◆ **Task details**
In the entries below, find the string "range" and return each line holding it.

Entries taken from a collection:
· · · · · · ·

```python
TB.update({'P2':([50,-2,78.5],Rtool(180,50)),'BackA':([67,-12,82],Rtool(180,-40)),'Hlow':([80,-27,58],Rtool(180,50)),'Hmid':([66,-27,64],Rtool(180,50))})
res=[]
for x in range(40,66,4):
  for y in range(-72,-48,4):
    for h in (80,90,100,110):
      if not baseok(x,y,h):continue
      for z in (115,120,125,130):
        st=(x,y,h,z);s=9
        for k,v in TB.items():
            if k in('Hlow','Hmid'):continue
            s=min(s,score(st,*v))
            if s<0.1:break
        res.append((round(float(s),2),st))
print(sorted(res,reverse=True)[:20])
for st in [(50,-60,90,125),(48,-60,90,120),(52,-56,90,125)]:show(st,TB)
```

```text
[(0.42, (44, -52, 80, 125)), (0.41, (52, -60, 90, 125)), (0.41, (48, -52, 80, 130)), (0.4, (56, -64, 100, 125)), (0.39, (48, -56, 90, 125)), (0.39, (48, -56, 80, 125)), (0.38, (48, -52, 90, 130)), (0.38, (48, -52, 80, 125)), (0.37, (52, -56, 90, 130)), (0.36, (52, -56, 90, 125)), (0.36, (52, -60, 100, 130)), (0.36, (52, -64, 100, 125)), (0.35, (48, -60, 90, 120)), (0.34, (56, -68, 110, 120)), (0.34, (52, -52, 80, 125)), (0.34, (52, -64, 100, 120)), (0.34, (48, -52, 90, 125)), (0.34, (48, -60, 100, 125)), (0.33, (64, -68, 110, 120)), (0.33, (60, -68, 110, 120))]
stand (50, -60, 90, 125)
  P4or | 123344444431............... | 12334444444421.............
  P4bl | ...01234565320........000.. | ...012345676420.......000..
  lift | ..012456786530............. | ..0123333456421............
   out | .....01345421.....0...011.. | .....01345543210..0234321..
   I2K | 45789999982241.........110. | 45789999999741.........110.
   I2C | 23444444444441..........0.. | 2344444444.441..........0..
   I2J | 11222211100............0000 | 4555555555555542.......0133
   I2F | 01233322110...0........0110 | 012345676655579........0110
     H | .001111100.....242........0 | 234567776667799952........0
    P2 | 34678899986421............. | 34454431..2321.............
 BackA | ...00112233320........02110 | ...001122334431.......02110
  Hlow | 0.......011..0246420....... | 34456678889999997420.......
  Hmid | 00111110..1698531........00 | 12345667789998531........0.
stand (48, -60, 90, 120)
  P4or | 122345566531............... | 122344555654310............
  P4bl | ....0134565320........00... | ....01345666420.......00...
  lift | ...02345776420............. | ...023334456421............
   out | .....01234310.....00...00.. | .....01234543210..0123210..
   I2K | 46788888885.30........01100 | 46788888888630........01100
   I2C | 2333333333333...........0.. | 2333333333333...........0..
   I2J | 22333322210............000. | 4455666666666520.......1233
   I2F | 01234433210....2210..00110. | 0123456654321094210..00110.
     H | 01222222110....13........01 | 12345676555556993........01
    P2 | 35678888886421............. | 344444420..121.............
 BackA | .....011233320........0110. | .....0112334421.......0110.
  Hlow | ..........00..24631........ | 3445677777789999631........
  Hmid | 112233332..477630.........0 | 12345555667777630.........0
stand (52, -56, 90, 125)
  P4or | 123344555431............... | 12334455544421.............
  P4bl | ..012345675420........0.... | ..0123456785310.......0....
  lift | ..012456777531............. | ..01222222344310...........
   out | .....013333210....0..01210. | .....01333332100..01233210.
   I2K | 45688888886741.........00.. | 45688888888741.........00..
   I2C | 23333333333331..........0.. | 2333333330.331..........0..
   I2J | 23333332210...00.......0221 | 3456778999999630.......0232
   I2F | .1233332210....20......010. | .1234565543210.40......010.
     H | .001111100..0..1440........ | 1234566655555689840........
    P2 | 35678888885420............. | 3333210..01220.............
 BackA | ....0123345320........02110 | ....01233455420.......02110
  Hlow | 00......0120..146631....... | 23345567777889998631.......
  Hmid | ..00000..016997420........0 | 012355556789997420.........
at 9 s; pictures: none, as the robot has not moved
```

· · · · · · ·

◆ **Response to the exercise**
for x in range(40,66,4):
  for y in range(-72,-48,4):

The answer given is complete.